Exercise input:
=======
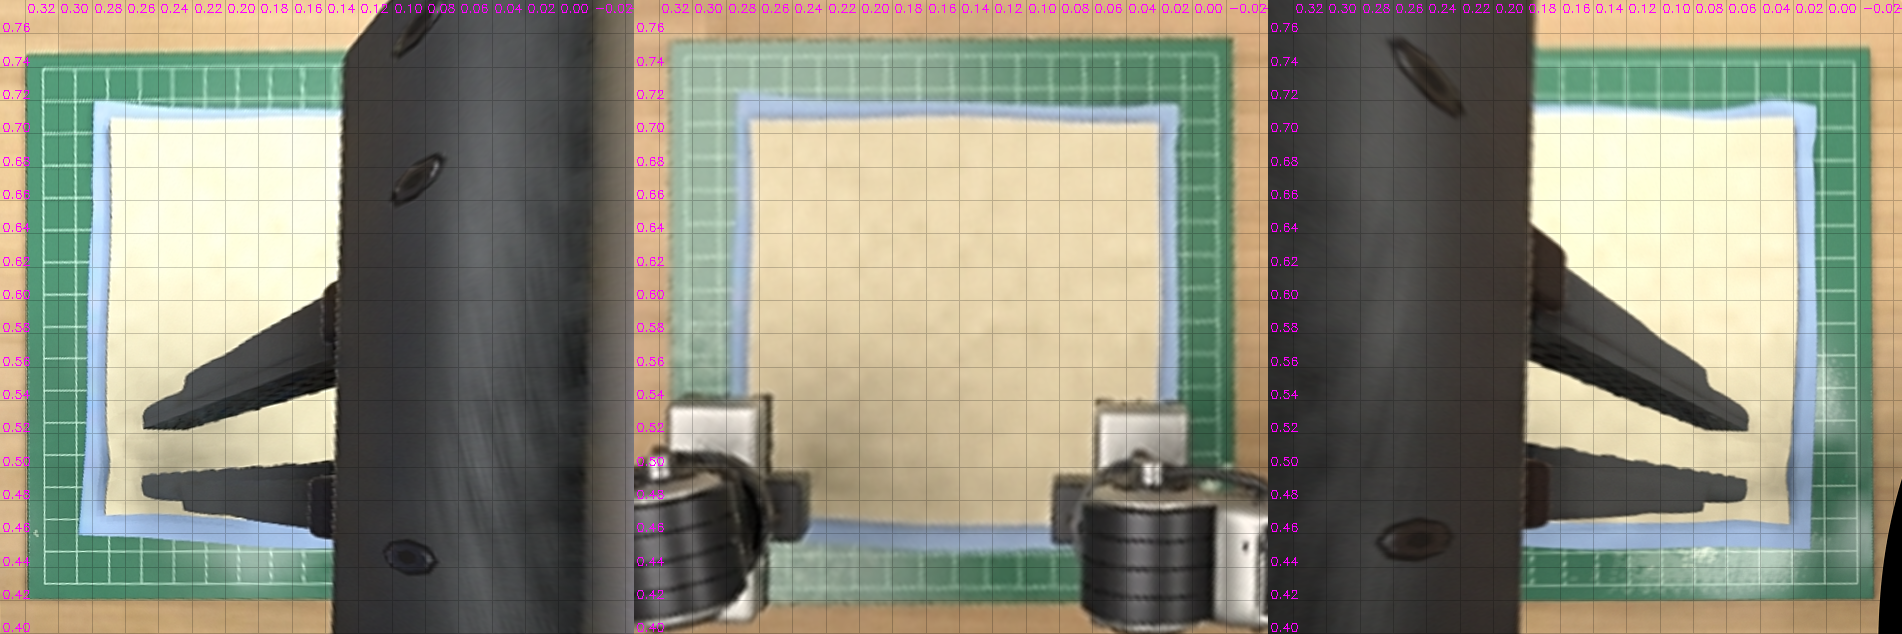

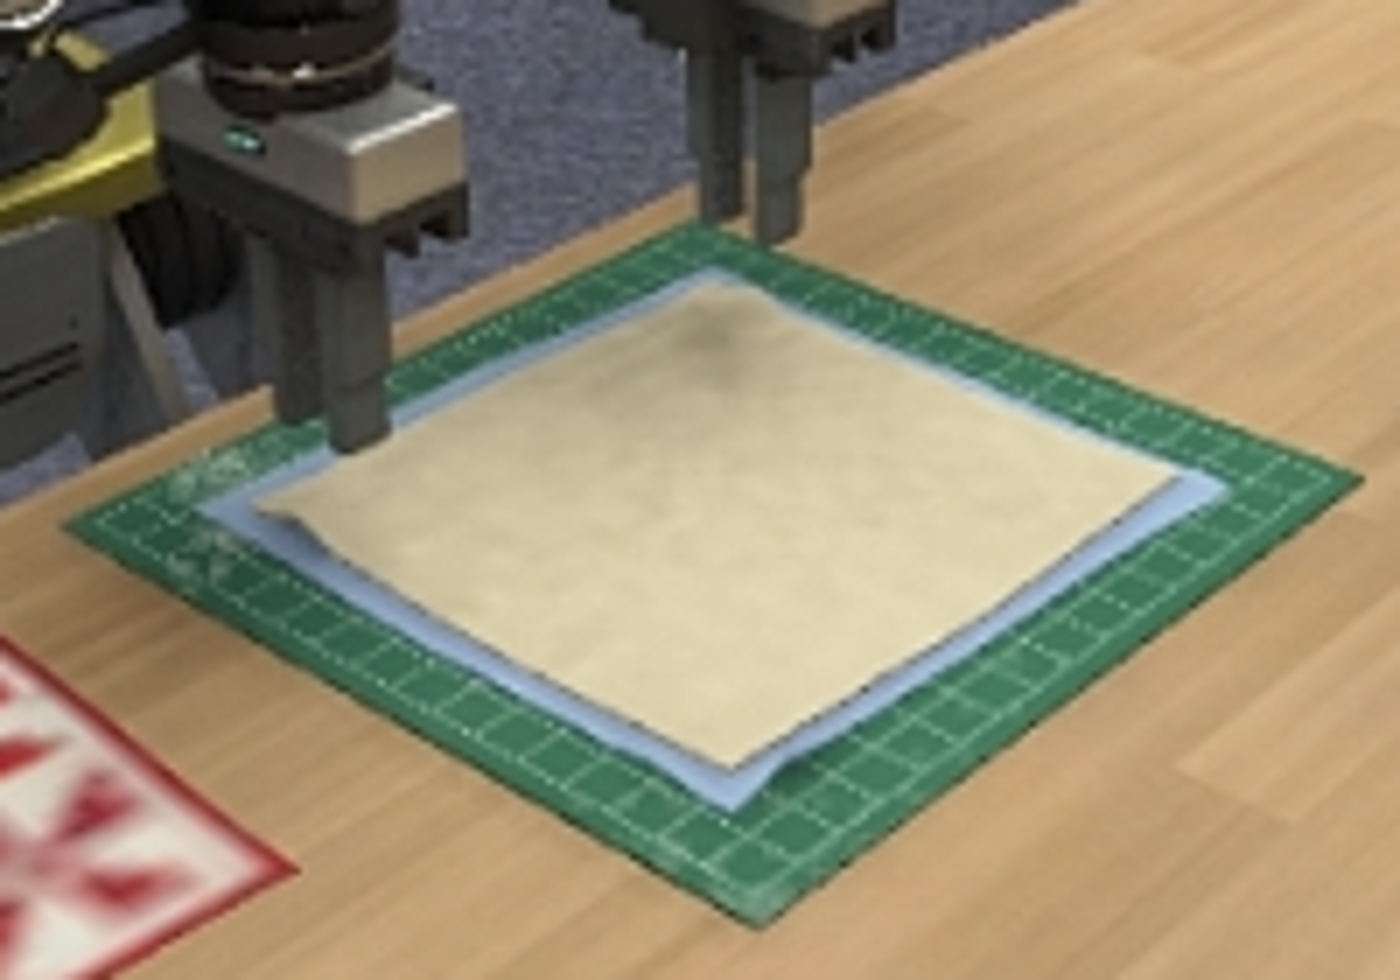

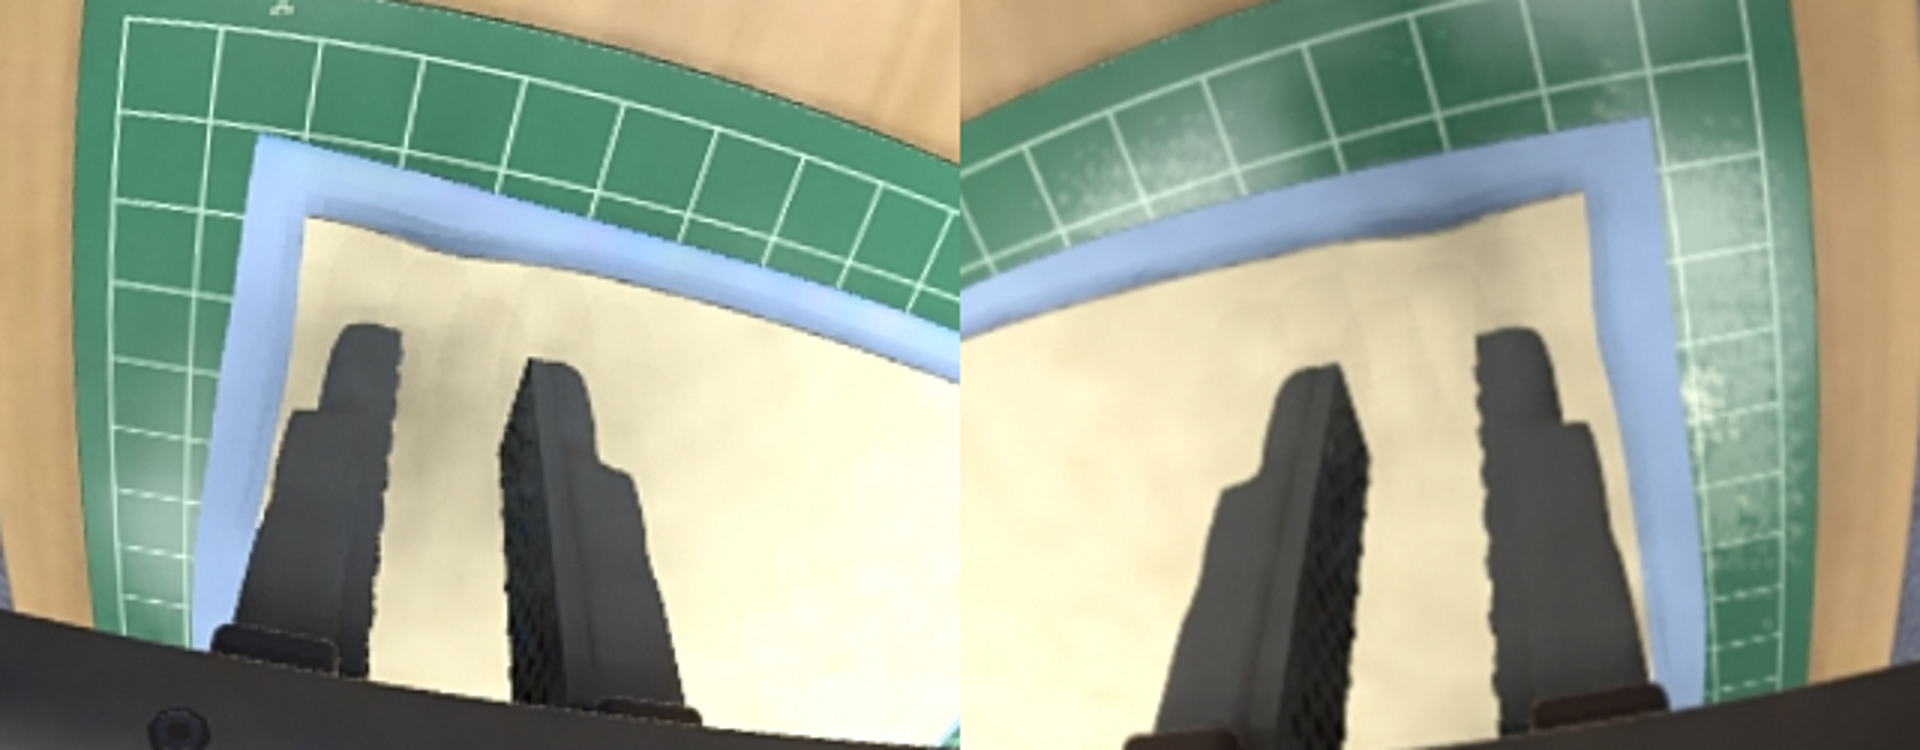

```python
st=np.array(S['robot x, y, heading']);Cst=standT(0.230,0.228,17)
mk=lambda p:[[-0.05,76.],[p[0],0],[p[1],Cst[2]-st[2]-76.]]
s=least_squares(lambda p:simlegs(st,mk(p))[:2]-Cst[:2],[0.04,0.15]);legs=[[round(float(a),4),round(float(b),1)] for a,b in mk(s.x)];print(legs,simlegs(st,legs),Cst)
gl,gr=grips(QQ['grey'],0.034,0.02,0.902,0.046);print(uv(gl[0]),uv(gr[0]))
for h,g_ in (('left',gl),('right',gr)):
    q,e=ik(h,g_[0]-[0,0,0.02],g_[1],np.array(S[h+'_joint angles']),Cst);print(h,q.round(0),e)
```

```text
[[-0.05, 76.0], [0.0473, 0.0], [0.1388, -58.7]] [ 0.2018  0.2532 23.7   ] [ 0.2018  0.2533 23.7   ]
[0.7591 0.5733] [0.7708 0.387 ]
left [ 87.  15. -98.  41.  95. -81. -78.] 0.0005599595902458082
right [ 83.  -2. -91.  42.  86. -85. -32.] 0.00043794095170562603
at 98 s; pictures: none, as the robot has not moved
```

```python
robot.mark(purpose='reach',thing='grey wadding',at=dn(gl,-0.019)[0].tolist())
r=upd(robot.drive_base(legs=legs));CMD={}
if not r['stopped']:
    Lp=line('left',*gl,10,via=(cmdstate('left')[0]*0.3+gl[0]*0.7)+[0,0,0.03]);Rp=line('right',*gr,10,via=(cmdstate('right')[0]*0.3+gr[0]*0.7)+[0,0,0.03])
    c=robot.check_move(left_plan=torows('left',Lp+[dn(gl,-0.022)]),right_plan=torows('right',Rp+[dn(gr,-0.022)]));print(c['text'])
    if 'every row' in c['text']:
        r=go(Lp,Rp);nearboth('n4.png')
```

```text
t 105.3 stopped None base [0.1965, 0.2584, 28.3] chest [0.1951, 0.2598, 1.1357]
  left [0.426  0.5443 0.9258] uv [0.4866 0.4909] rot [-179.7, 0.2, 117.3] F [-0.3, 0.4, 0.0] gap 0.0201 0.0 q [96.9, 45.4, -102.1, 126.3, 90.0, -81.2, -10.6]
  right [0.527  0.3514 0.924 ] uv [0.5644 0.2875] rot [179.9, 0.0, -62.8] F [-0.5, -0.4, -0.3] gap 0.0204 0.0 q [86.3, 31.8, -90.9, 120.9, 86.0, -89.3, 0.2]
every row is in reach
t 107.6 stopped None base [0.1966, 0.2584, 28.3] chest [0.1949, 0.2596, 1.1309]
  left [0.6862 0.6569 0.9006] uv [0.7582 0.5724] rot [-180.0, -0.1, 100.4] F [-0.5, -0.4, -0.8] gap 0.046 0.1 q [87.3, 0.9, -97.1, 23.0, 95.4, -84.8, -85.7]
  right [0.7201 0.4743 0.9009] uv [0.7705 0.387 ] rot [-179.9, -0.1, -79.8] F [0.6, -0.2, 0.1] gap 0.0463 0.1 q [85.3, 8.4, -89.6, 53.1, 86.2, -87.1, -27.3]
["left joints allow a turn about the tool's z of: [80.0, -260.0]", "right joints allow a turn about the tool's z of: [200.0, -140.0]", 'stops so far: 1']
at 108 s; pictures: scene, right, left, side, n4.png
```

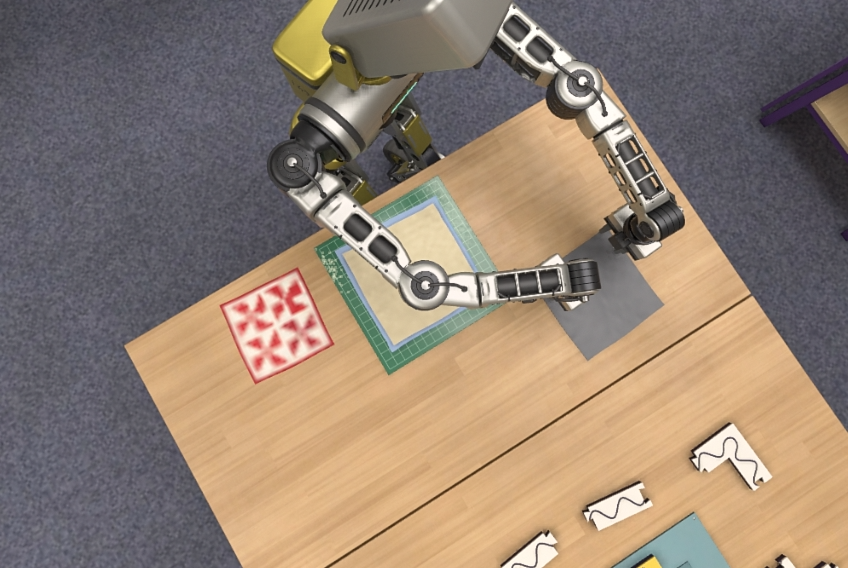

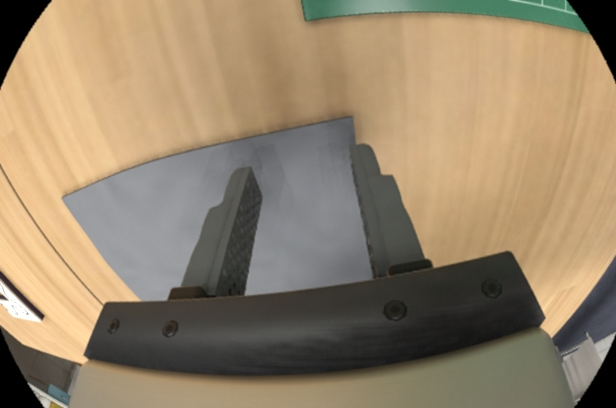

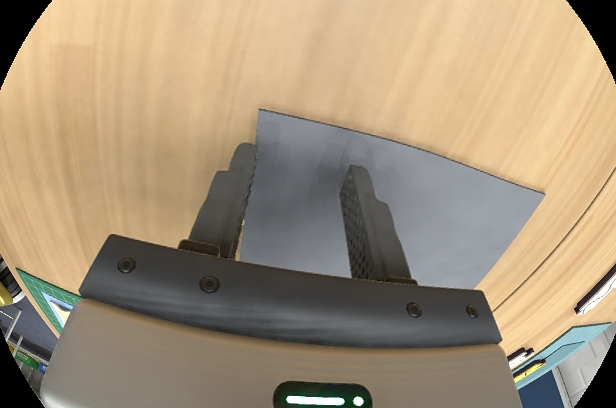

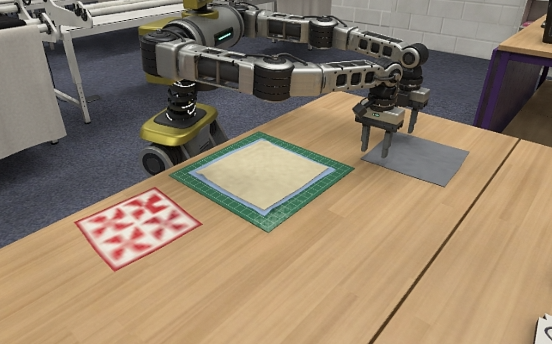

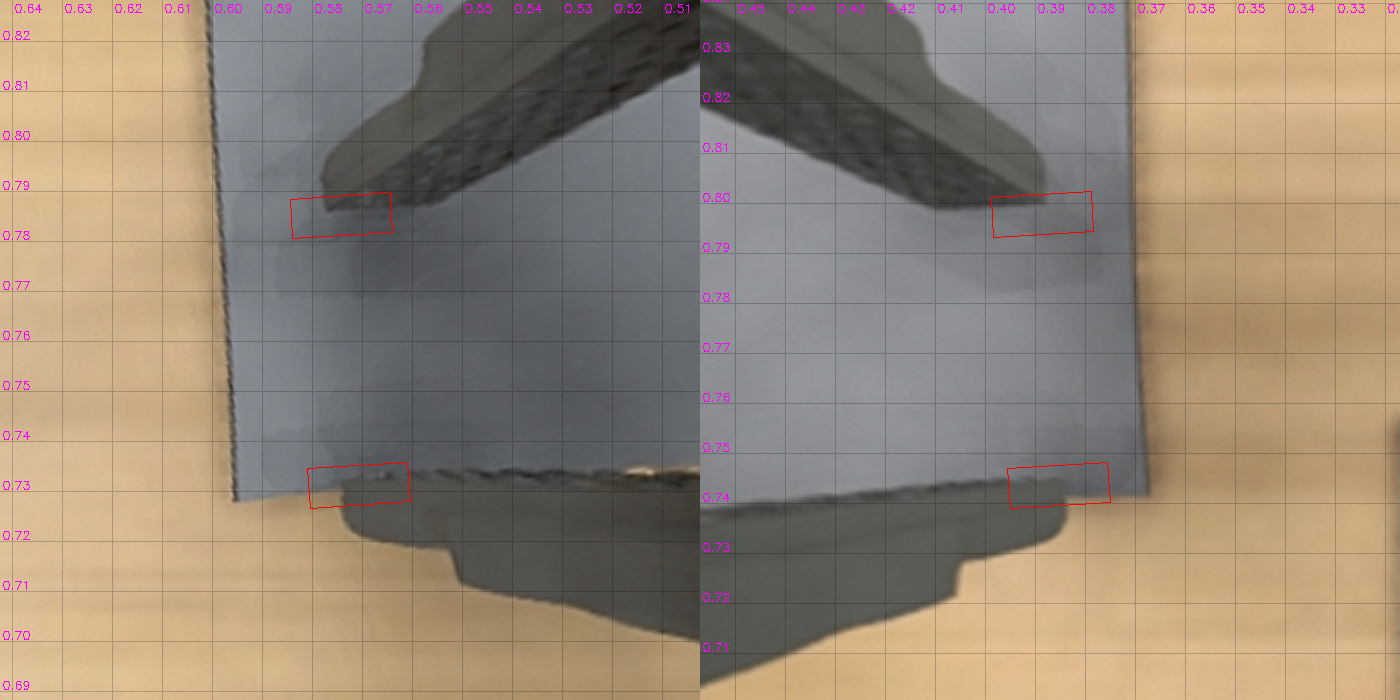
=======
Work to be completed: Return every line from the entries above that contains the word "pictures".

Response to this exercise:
at 98 s; pictures: none, as the robot has not moved
at 108 s; pictures: scene, right, left, side, n4.png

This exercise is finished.